Wu, Public Officials Discuss Mass/Cass City in Process of Removing Encampments

Mayor Michelle Wu held a press conference on January 10 to provide updates on the public health crisis at Mass and Cass.

“Our efforts here at Mass and Cass have been driven by a public health and housing-led approach,” Wu said, adding that the encampments “are not a safe or healthy place for anyone to be living.”

There is no heat or running water and fires have broken out in the area as people attempt to stay warm.

With this week’s frigid weather especially, there are “ongoing issues around frostbite and hypothermia as temperatures drop,” Wu said.

The Wu administration has surveyed folks living in the Mass/Cass area and between December 6 and December 8, identified 145 people who resided in the area. She said that the city is trying to “meet each person where they are” when it comes to what their needs are regarding housing and medical care.

“Almost all individuals who were surveyed then stated that they’d like to move into low threshold housing,” Wu said, “ but that many of the existing shelter options were not meeting their needs.”

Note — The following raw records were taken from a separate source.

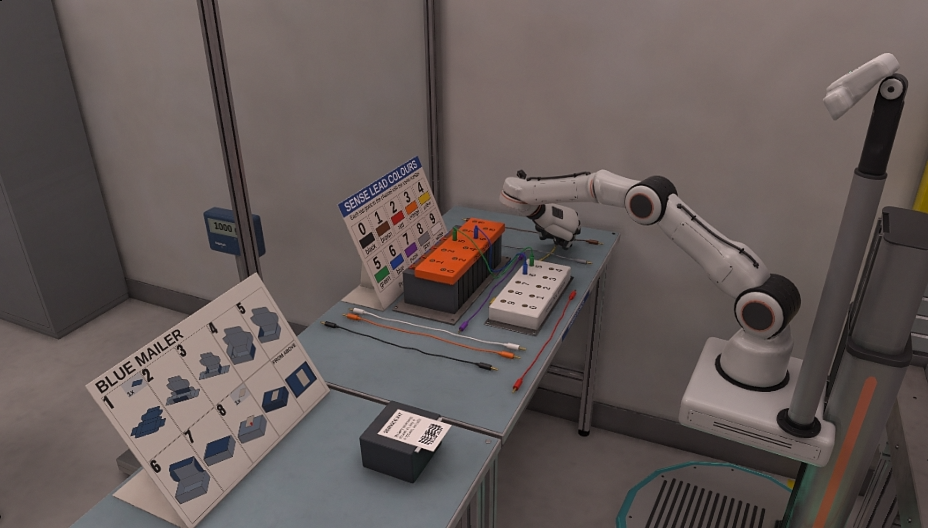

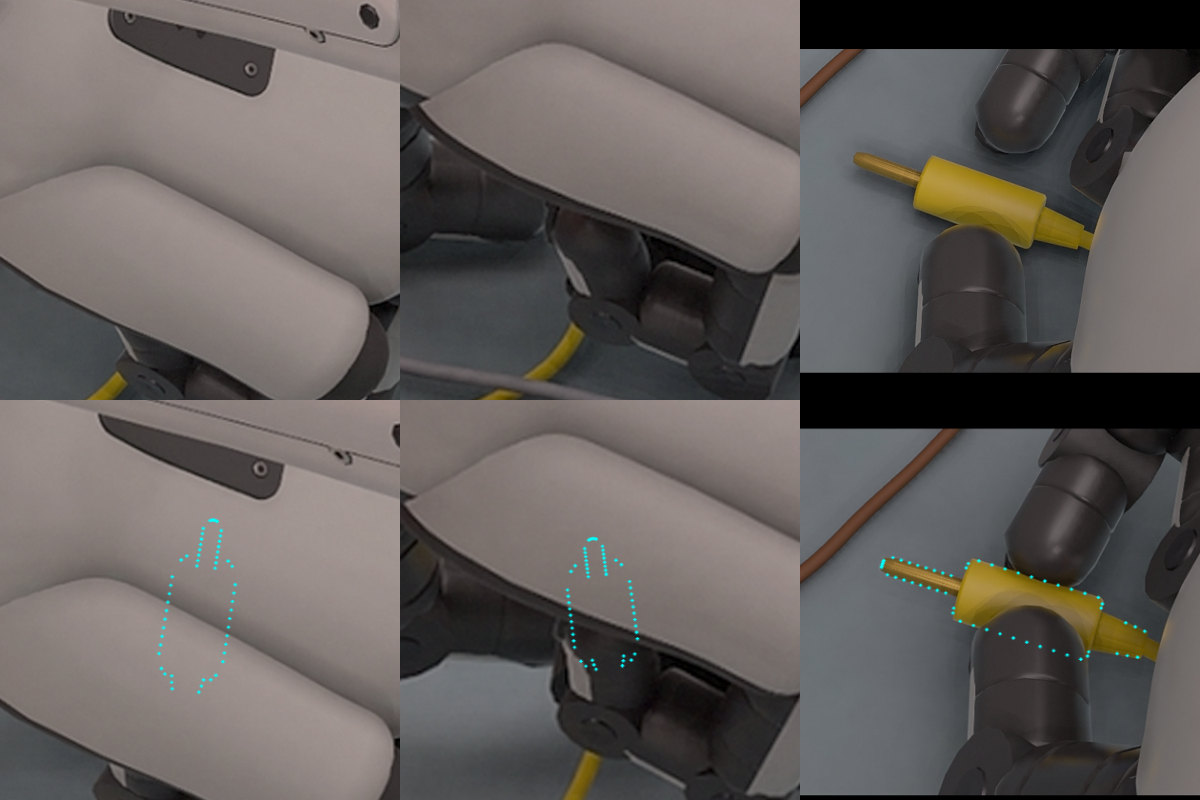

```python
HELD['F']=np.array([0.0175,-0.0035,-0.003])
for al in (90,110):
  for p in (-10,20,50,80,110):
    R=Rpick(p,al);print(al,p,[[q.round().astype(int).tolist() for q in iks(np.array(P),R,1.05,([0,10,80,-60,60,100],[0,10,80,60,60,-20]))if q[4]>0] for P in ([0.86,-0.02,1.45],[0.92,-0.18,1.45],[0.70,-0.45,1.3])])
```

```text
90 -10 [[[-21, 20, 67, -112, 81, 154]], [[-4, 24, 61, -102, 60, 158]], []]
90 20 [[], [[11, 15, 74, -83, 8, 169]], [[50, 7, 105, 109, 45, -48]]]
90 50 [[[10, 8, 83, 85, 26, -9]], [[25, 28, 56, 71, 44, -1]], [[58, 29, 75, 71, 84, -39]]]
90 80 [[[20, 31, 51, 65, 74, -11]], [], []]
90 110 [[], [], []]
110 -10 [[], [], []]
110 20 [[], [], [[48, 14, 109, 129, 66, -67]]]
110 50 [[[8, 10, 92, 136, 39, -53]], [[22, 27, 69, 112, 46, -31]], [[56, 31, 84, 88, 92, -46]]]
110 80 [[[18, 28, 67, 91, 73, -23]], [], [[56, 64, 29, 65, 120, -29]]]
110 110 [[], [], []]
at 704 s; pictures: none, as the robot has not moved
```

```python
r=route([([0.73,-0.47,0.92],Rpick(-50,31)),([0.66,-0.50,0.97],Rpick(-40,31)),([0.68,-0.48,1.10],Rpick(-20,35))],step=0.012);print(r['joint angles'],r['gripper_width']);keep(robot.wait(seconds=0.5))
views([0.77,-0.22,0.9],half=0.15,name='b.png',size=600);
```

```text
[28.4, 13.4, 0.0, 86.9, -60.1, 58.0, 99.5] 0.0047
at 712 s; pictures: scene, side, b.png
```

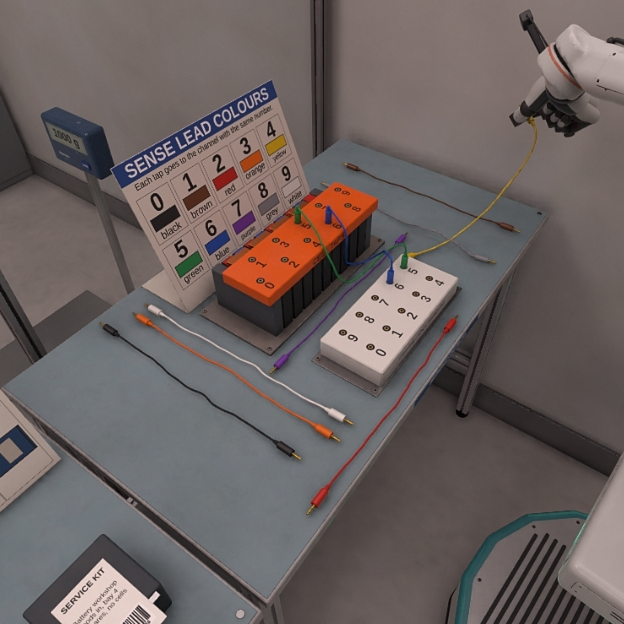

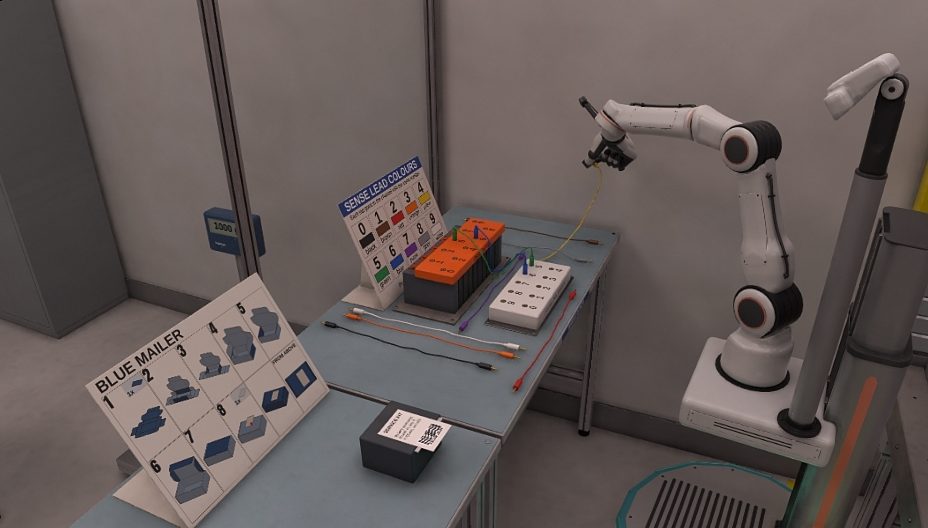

Wu said that following the December survey, resources were provided to those surveyed on December 16 and they were also told that tents would be removed after January 12.

She said that as of Jan. 10, 83 people were living in low threshold housing, and space is available for the 62 remaining people.

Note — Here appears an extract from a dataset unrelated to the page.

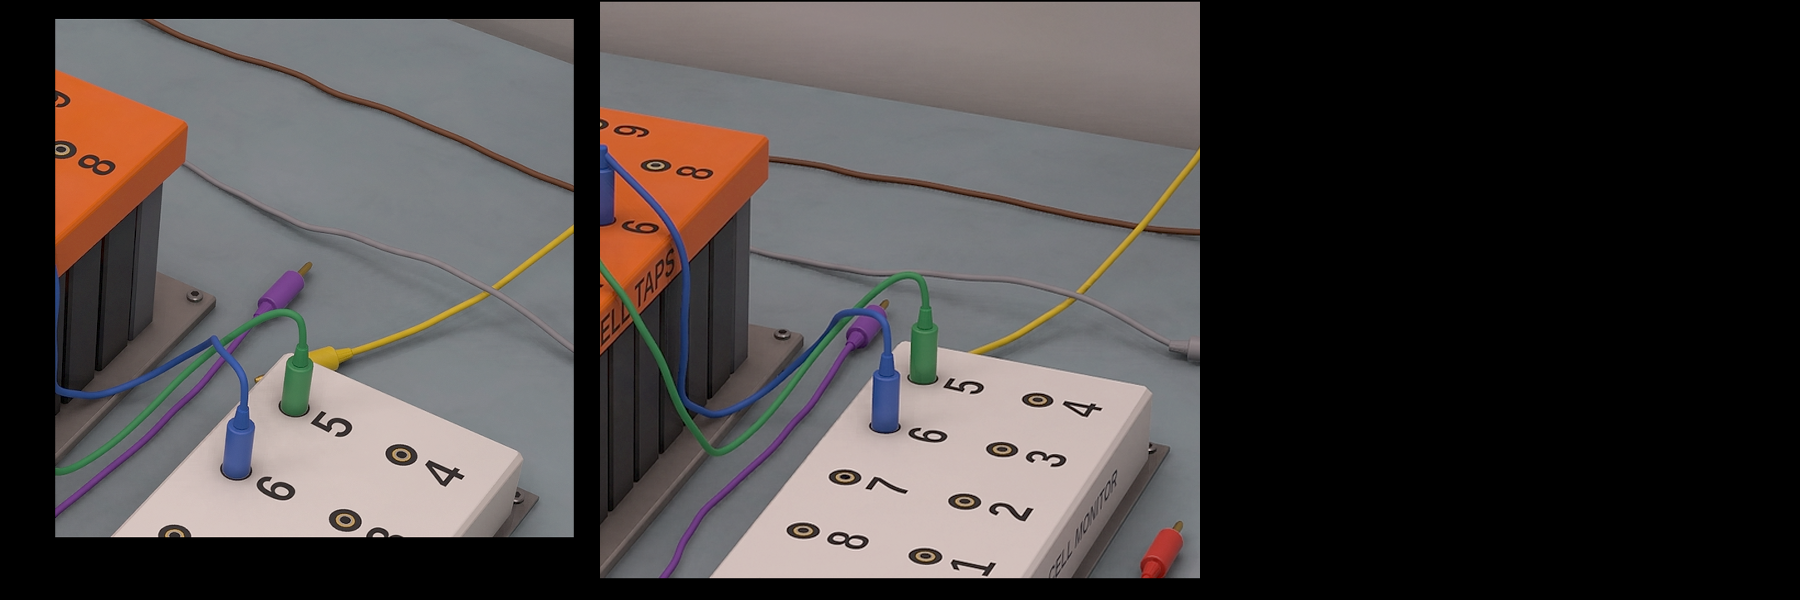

Wu said that on Jan. 12, the city will take down tents that had been left as well as “begin clearing the street.”

She said that the public works department will be “investing in street repairs and regular cleanings,” and the Boston Police Department will “ensure a safe environment for residents, businesses, and individuals accessing care.”

Wu also said that it will take “more than one day” to get rid of the encampments.

She also said that the city continues to work on longer term efforts, as Wu and city officials visited Long Island last week to assess the condition of the buildings. She said that more “regional investment” as well as collaboration with the state and other cities and towns will be needed.

Chief of Housing Sheila Dillon said that housing for 200 people “has been identified,” and as of the press conference, 159 spaces were up and running and all feature 24 hour staff.

“We’re taking a comprehensive public health approach to this issue,” said Dr. Bisola Ojikutu, Executive Director of the Boston Public Health Commission. “The need for these services will continue and will be great even when the tents in this area are gone.”

She said the approach includes “increasing access to low threshold housing,” as well as “intentionally focusing on health equity.”

Wu acknowledged that there are more than 62 people remaining at Mass and Cass, as there are “people constantly coming and going,” but “our approach is to really understand who is truly living in the encampments and living in this area” and help provide them with services and housing, “then connect with any other folks who might be in the area.”

The administration said that folks are living at the Envision Hotel on S. Huntington Ave., as well as at 112 Southampton St. and Woods-Mullin shelters. The Roundhouse Hotel is also housing folks, as are the new cottages at the Shattuck Campus in Franklin Park, though not all are ready for occupants yet because of delays in getting electricity to the units.